The mission he was leaving to them was a whole lot bigger than what they had imagined. The disciples were going to need the power and direction of the Holy Spirit in order to make disciples of all the nations, not just theirs.

Invariably God’s plans are much bigger than ours in the same manner that his ways and thoughts are. Left to ourselves we would reduce God into our supreme servant whose basic function is to bless us and our little plans at all times, including our political ones.

After two thousand years I’m not sure his disciples have changed a whole lot. We are still asking the Lord whether he is going to restore our “kingdom” at this time.

After a bitter national election many Christians are lamenting the fact that our country is morally going down the drain. Somehow the Christian foundation upon which the United States was established is eroding rapidly. It feels like America has lost her way, and we now long for the good old days when we were a “Christian” nation.

I believe it is true that America is exceptional in her founding and has been relatively noble in her endeavors over the years. Our forefathers sought to establish a righteous nation based primarily on biblical principles and which afforded maximum freedom to its citizens.

Having said that, I would never agree that our nation was ever truly “Christian” in the first place. At her inception the ungodly institution of slavery was accepted as part of our identity. This abomination mocked the ideal that ALL men were created equal with an inalienable right to God-given freedoms. The resulting hypocrisy became a curse that eventually almost destroyed America. We suffer the consequences of its unrighteousness to this very day.

Likewise, our deceitful mistreatment of the original Americans was a lot less than Christian. What biblical principle was guiding our government while property was being systematically confiscated and whole tribes officially displaced to make room for a more “civilized” people to occupy?

All this was somehow sanctified by a pseudo-religious doctrine called “Manifest Destiny.” It was supposedly God’s will for the white man to occupy and rule everybody else by whatever means necessary.

The point of this reflection is not to criticize my country or in any way detract from her glory. What happened speaks for itself. Where our nation sinned and came short of the glory of God is, retrospectively, obvious.

I am a true patriot, but I am neither blind nor completely stupid. I would not like my country restored to a time when “Christian” included toleration of the arrogant and unrighteous mis-application of freedoms and equalities.

I want to see the Kingdom of God and righteousness that transcends all worldly nations to become manifest in my time, in my homeland.

This past election and the ramifications that will follow — the good, the bad, or the ugly — all pale in the light of God’s ultimate purposes.

We cannot count on the strength and wisdom of men, even good ones, for answers that solve our real problems.
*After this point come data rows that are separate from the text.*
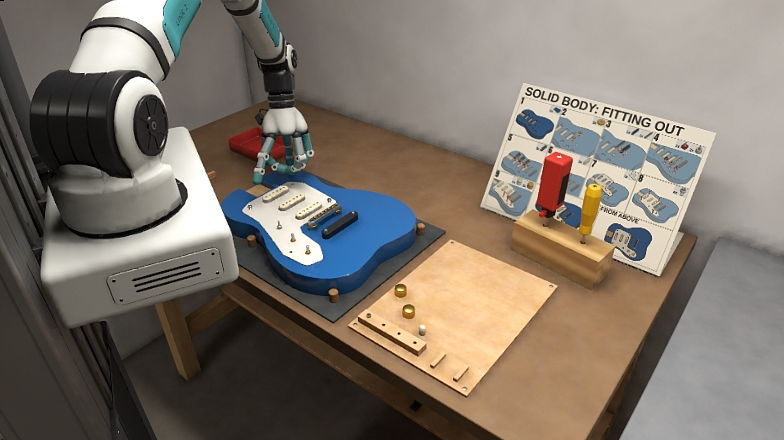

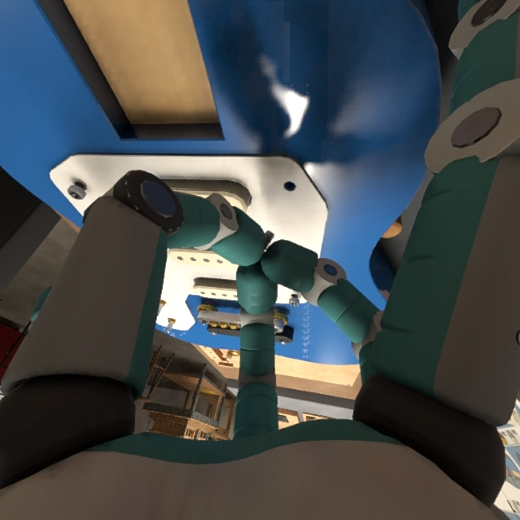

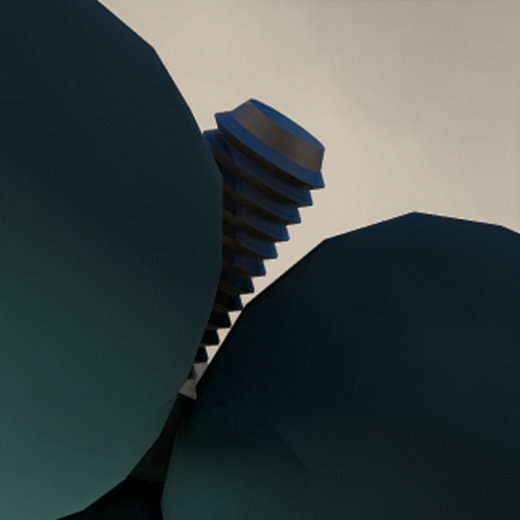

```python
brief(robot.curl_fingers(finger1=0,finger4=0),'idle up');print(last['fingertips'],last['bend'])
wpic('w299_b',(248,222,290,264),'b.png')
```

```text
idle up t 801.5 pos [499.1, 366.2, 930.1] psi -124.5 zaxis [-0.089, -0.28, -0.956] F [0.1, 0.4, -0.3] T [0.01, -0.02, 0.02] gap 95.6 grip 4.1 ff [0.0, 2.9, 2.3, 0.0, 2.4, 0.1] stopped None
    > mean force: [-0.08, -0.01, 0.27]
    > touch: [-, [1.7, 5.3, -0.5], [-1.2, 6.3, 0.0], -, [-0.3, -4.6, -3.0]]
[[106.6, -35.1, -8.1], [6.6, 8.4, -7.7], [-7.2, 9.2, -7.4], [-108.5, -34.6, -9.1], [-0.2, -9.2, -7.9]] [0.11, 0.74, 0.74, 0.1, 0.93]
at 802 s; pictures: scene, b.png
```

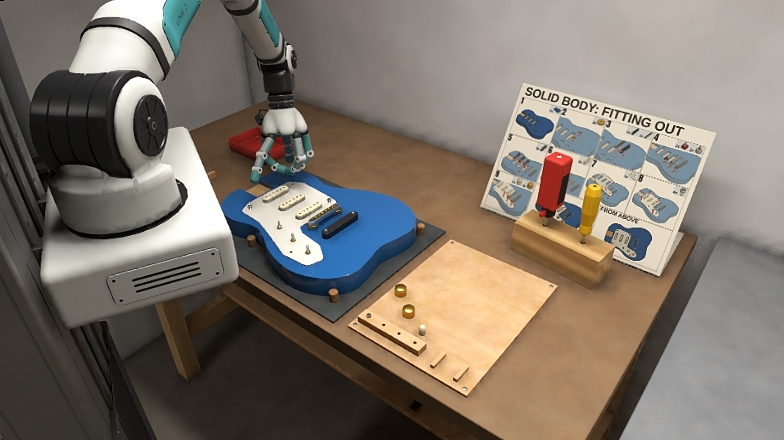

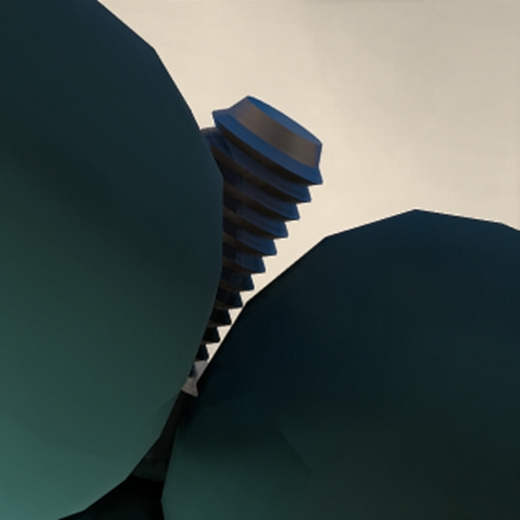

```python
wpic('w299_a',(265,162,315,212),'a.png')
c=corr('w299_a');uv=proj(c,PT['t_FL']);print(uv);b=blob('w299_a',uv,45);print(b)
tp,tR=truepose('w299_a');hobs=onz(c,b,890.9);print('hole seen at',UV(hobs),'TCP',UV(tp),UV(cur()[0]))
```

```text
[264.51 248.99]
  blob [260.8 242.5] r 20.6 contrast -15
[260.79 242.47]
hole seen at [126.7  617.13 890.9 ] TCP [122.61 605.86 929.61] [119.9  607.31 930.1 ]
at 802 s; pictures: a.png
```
Politics, in spite of its bold promises, will always offer temporary and incomplete solutions that are administered by fragile humans who will eventually fail us.

We desperately need to grasp the fact that we, as Christians, are a part of something much larger and more significant than a human nation.
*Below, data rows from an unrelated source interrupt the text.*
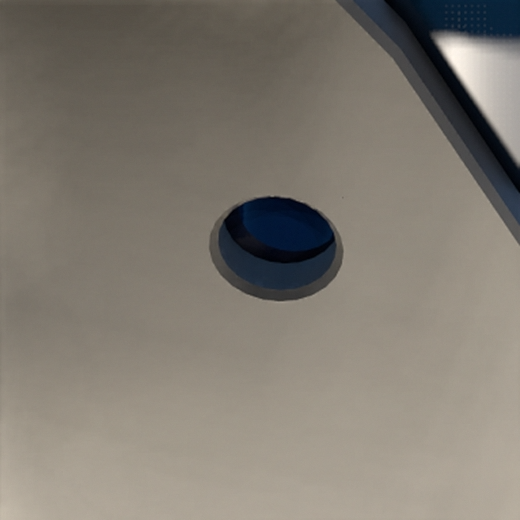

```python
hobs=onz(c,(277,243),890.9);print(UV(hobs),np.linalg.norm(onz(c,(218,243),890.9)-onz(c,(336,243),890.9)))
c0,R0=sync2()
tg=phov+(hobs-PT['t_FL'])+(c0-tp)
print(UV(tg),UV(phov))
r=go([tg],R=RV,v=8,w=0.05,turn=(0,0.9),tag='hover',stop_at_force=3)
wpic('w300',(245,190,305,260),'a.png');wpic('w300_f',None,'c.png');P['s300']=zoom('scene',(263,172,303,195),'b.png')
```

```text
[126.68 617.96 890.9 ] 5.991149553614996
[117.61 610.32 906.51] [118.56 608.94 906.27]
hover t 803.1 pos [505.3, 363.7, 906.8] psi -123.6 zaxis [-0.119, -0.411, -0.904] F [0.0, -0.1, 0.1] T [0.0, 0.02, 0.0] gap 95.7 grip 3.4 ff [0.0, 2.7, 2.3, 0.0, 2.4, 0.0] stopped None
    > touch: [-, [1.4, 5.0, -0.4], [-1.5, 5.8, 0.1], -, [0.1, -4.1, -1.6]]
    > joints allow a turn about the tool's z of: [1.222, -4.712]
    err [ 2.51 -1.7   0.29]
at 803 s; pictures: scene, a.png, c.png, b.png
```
Our patriotism needs to be enlarged to include the whole world. We serve the King of all creation, not just the Lord of America.

We are citizens, first and foremost, of the Kingdom of God. Not only are we citizens, but we are also ambassadors, official messengers and ministers of reconciliation (2 Corinthians 5:16-21).

We are empowered and enlightened by the Holy Spirit to make disciples of ALL nations, not just our own. We have our work cut out for us. It’s time to get busy!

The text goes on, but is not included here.